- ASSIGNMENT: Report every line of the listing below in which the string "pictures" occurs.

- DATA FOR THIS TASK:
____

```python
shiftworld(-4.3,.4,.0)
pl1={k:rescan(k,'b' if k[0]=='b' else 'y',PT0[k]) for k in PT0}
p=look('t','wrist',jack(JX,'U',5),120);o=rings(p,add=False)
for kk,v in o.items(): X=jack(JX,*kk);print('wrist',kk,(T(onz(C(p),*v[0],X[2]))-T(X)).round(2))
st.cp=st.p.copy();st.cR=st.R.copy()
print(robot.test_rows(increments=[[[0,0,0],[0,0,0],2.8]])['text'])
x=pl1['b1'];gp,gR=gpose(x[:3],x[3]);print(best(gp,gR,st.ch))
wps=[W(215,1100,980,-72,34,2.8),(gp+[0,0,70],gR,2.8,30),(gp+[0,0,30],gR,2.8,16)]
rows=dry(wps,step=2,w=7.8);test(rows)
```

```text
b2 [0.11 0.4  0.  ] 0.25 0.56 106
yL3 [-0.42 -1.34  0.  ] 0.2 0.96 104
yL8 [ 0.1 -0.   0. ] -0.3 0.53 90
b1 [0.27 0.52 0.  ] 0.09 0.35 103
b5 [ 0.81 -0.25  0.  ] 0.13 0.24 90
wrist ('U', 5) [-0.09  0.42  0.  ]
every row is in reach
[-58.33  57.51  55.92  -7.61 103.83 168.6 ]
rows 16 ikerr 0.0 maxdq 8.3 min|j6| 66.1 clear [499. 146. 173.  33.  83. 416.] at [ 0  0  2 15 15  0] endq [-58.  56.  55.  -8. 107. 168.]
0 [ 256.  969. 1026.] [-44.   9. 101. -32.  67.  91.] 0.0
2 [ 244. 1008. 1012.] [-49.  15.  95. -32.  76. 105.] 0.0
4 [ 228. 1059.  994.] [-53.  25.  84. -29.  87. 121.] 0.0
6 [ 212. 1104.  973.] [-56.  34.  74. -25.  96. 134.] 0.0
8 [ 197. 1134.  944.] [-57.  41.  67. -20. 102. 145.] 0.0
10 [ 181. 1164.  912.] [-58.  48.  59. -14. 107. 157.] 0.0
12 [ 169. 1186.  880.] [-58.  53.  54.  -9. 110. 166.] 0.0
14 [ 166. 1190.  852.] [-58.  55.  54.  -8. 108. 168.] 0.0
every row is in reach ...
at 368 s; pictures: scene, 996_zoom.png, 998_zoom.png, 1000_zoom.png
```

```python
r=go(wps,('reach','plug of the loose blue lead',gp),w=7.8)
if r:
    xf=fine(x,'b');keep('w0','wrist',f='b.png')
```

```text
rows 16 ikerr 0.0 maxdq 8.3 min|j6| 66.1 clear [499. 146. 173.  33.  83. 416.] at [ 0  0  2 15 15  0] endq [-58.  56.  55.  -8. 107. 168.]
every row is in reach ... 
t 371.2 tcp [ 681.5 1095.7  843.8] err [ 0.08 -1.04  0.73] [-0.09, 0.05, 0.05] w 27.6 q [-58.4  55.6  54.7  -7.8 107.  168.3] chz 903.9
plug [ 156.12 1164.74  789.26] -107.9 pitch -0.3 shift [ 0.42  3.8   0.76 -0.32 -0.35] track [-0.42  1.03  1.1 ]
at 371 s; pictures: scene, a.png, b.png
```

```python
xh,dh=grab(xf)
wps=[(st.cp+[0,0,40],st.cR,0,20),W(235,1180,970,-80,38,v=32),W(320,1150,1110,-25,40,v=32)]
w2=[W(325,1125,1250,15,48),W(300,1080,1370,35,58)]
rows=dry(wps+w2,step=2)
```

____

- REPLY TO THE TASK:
at 368 s; pictures: scene, 996_zoom.png, 998_zoom.png, 1000_zoom.png
at 371 s; pictures: scene, a.png, b.png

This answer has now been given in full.